Currently, the method that has been studied mainly as a rejuvenation strategy is to de-differentiate already differentiated cells by temporarily expressing the ‘OSKM transcription factor’ by Professor Shinya Yamanaka from Kyoto University in Japan and California State University in the United States, Nobel Prize in Physiology or Medicine 2012. In this way, senescent cells return to a younger state. However, this technology has the limitation that cancer-causing side effects such as tumor formation occur.
Professor Gwang-Hyun Cho’s research team is a key regulator that returns aged human dermal fibroblasts back to young cells. We find the upper regulatory factor ‘PDK1’ (PDK1) that simultaneously controls F-KB ‘(NF-kB).

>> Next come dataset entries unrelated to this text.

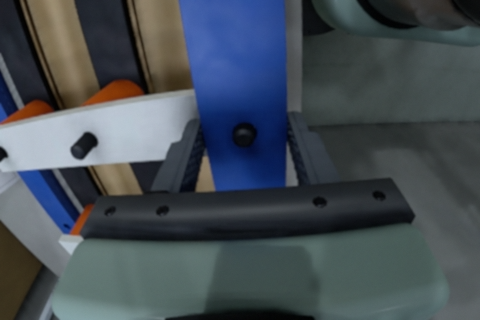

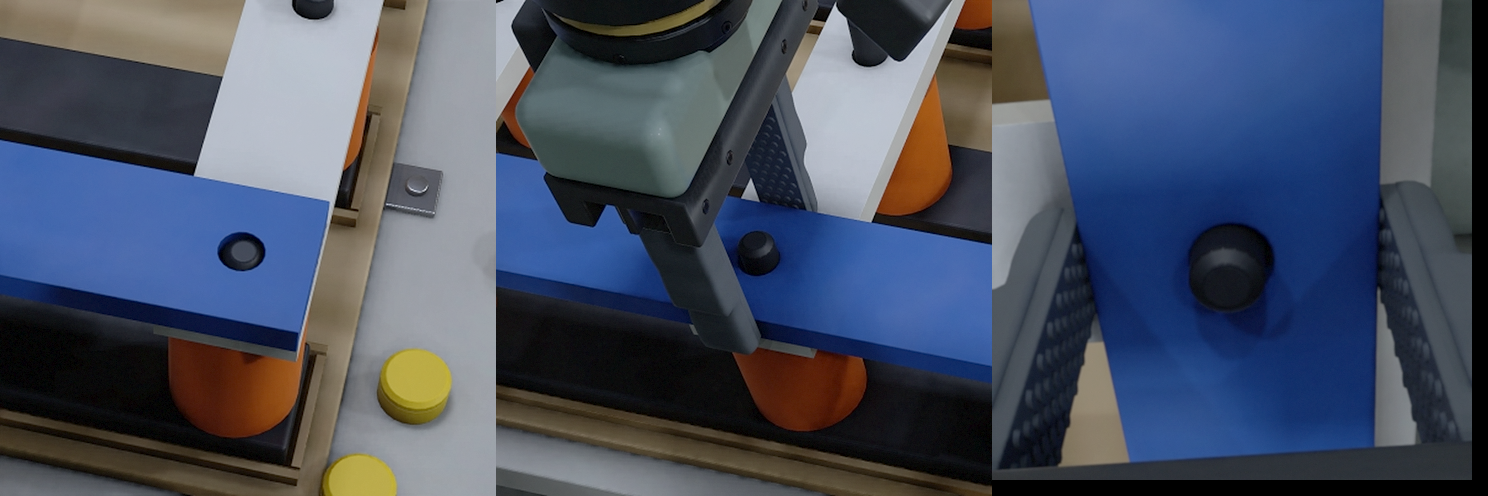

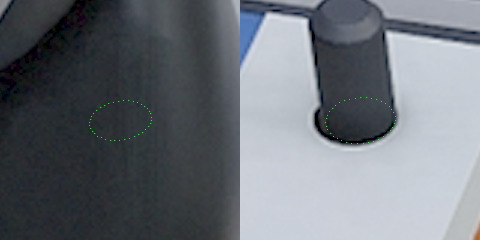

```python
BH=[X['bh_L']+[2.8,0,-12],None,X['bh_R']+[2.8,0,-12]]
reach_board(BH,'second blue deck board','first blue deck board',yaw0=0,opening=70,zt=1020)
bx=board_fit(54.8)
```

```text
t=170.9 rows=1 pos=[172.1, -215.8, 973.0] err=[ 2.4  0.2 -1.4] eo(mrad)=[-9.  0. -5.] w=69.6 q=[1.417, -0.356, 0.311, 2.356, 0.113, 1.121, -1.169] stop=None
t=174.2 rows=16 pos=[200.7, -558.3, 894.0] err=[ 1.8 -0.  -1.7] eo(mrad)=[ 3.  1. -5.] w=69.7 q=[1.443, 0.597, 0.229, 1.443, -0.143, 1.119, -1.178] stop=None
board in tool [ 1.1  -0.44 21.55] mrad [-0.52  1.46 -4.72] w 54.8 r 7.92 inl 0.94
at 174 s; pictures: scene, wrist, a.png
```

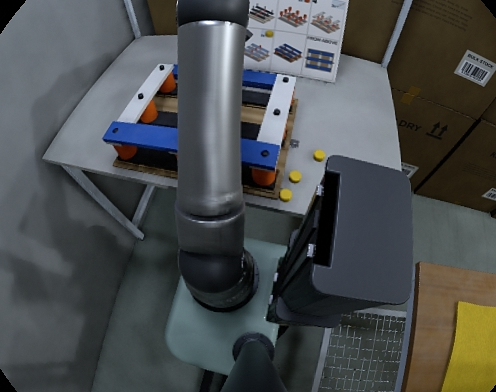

The research team demonstrated that senescent cells can be rejuvenated by inhibiting PDK1 through experiments with molecular cells and aging artificial skin models. When PDK1 was suppressed in aged human dermal fibroblasts, markers of cellular aging disappeared and functions as normal cells that respond appropriately to the surrounding environment were confirmed.
Based on the results of this research, the Amorepacific Institute of Technology, which has collaborated with the research team, is developing cosmetics that improve aging skin wrinkles by extracting the inhibitory ingredient PDK1 from camellia extract, KAIST said.